BISMARCK, N.D. (AP) - A slight uptick in the number of drill rigs in North Dakota Tuesday fueled some hope to the struggling industry as the state’s annual petroleum conference got underway but a top oil industry official warned that production likely will be flat through 2016.
“Don’t expect to see a whole lot of change the rest of this year,” Ron Ness, president of the North Dakota Petroleum Council, told reporters.
The number of rigs drilling in western North Dakota’s oil patch increased by three to 28 on Tuesday, the opening day of the Williston Basin Petroleum Conference and Expo, Department of Mineral Resources Director Lynn Helms said.
“It looks like things are a little bit on the pickup,” Helms said.
The 24th annual conference has alternated in recent years between locations in North Dakota and Canada. Two years ago and before oil prices and drilling activity began a prolonged slump, the conference in Bismarck drew a record 4,300 people.
About 2,500 people from 35 states and five countries attended Tuesday, on the opening day of the three-day conference that brings together engineers, geologists, investors, CEOs and government officials.
“It is certainly a different activity level in western North Dakota today than it was two years ago,” Ness said.
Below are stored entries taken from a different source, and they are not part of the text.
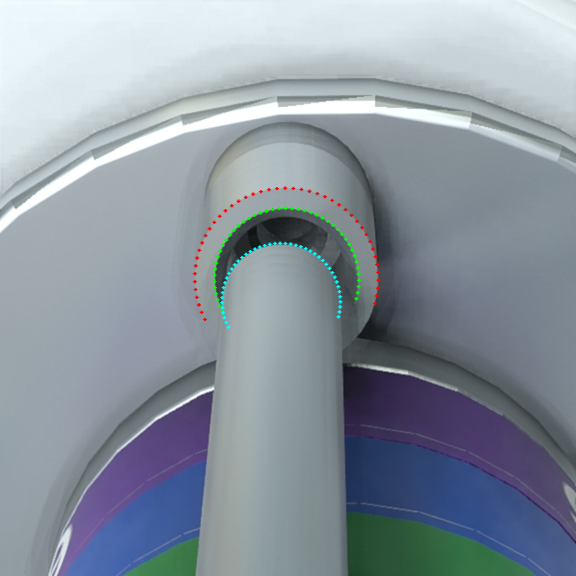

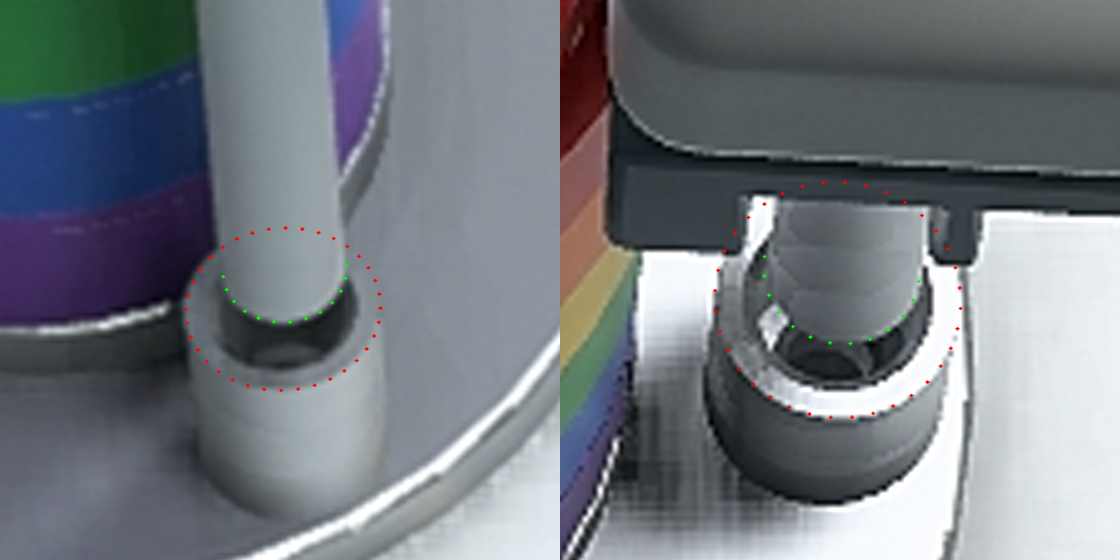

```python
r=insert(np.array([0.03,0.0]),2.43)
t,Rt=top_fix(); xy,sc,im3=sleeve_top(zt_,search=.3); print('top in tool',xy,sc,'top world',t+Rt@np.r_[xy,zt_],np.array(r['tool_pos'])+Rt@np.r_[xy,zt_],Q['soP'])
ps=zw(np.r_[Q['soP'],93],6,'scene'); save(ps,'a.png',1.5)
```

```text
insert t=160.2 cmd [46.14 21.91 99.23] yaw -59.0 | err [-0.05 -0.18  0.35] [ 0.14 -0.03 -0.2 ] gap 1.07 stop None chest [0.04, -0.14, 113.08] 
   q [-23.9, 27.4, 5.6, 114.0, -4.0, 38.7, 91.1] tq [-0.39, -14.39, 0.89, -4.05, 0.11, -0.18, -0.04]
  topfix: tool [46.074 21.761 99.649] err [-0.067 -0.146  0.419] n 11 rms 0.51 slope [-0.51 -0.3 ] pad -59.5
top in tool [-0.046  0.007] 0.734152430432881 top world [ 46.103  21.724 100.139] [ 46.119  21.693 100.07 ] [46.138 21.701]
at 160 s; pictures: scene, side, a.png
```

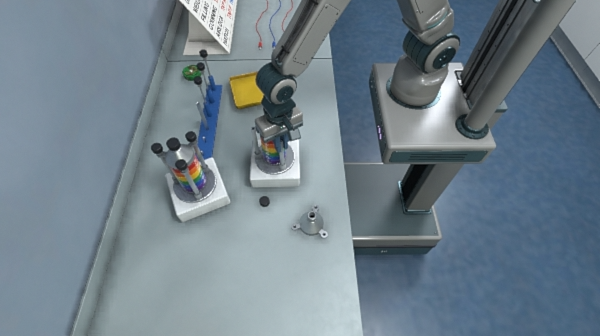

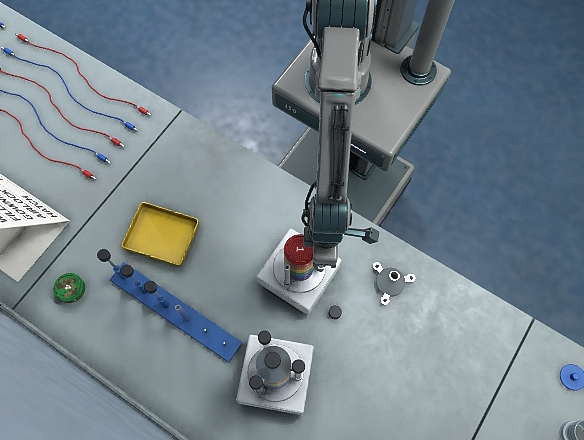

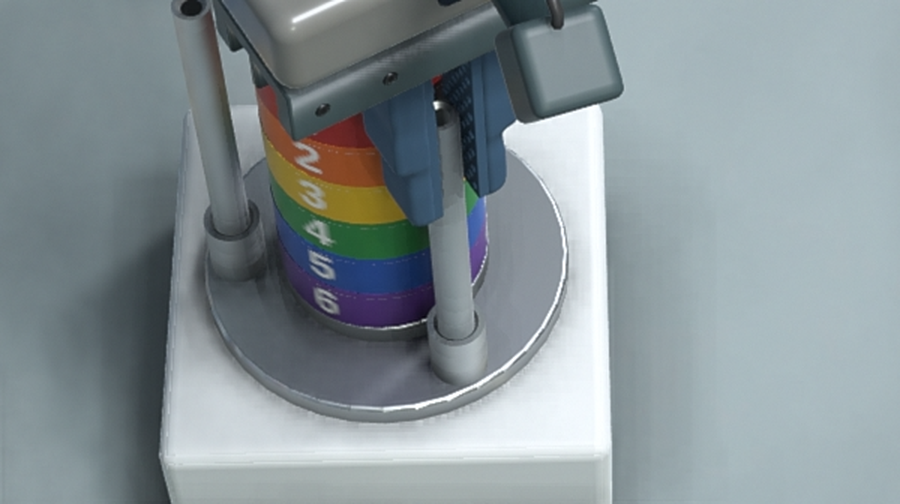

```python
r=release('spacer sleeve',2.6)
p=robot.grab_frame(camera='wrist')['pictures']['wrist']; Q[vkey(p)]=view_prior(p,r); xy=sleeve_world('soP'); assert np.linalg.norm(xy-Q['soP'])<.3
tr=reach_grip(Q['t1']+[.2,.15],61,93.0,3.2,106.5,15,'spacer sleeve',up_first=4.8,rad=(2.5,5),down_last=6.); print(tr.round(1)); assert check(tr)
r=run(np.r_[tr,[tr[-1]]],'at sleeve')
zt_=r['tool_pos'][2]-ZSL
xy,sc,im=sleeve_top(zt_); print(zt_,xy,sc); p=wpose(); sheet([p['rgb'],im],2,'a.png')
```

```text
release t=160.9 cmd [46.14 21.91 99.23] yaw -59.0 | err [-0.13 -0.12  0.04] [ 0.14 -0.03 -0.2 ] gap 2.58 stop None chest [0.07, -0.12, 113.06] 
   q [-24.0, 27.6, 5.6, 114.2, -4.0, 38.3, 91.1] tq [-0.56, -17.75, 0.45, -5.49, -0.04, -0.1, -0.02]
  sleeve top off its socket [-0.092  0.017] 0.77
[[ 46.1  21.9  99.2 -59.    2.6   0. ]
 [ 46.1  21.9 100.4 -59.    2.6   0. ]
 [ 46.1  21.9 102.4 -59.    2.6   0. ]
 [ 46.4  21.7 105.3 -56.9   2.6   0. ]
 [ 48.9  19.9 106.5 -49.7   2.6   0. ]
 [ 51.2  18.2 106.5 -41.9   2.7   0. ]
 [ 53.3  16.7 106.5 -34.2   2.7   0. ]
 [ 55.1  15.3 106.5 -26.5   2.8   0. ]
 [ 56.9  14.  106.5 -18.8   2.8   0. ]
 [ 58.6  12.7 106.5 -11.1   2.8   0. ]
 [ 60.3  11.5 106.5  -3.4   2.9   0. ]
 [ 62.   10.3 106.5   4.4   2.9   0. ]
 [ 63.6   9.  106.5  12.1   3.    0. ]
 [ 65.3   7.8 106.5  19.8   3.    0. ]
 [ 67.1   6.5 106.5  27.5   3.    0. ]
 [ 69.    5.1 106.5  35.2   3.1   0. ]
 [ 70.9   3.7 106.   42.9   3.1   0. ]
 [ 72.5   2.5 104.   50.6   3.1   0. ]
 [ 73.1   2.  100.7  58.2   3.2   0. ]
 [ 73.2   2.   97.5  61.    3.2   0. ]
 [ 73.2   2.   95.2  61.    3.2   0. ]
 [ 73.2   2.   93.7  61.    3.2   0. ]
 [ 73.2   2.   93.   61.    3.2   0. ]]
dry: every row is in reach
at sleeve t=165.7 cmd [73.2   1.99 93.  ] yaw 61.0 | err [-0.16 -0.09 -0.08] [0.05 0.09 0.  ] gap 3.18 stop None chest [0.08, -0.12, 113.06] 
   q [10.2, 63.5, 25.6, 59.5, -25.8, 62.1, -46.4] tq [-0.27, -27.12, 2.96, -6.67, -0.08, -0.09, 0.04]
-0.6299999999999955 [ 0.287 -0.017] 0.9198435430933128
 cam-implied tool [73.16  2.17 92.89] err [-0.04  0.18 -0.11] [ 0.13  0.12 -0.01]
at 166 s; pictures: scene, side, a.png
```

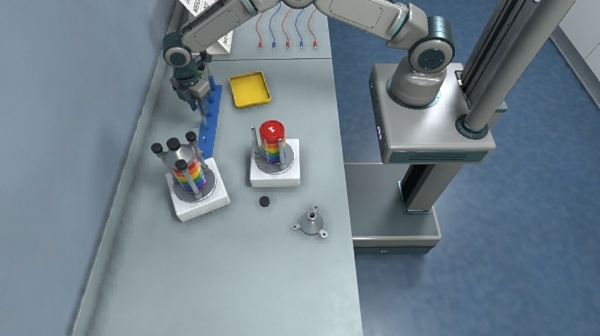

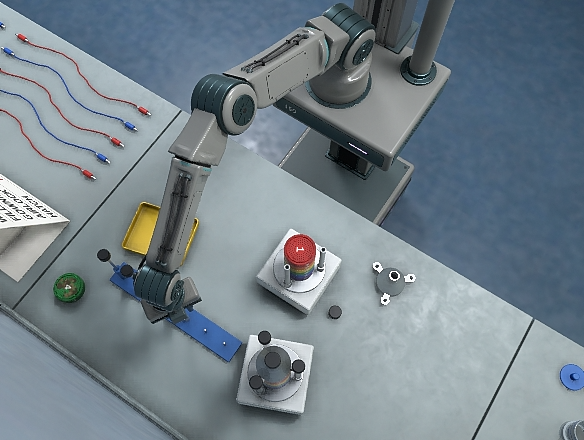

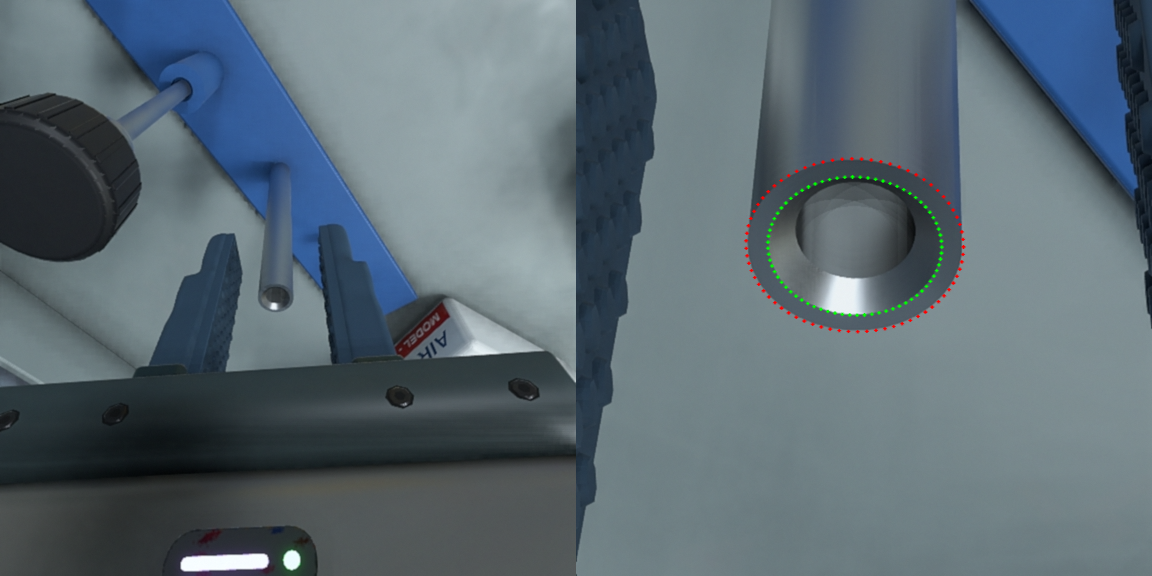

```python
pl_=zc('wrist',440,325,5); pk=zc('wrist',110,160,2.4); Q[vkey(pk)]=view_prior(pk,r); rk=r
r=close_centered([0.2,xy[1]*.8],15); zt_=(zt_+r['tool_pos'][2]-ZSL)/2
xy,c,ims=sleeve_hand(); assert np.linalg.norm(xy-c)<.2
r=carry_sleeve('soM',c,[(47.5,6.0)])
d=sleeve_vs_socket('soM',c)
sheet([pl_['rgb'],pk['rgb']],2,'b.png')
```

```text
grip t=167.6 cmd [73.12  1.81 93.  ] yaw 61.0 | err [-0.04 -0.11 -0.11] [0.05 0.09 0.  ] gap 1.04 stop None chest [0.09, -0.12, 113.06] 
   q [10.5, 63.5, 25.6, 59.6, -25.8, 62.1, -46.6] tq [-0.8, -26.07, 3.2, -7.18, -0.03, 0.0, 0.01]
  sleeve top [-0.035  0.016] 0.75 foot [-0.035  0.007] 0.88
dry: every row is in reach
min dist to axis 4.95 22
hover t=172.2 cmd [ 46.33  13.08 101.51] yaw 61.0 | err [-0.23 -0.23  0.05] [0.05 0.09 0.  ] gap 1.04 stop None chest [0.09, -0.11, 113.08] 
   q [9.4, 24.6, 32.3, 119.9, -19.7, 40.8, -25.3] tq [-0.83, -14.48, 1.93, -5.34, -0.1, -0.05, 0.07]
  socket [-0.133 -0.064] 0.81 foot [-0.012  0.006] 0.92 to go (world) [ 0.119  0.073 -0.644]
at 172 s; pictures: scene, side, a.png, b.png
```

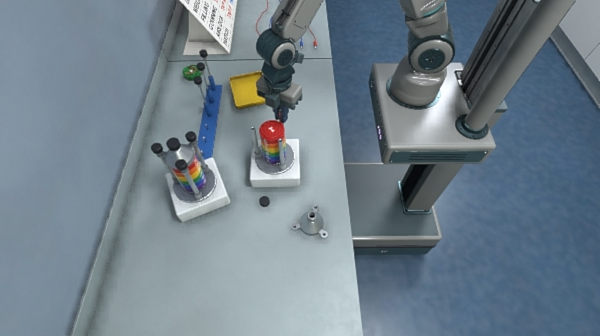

At that time, oil was about $90 a barrel and nearly 190 drill rigs were active in western North Dakota’s oil patch. North Dakota oil is now fetching about half of that, and the number of drill rigs has slipped to the lowest in about a decade, although a rig today is more efficient can do the same work two rigs did four years ago.
Ness said producers need the price of oil to jump about $12 a barrel to $60 and hold there for a few months before there is any significant turnaround in drilling activity in the state.
Among the topics of the conference will be to find new technologies and additional efficiencies in production, Helms said.
Increased federal regulations such as those aimed at hydraulic fracturing and emissions, which Ness called “extremely punitive” to the industry, also are on the minds of expo-goers.
But Ness said Republican presidential hopeful Donald Trump, the expo’s keynote speaker on Thursday and who is viewed as fossil-fuel friendly, also has brought a “level of excitement and optimism” to the event.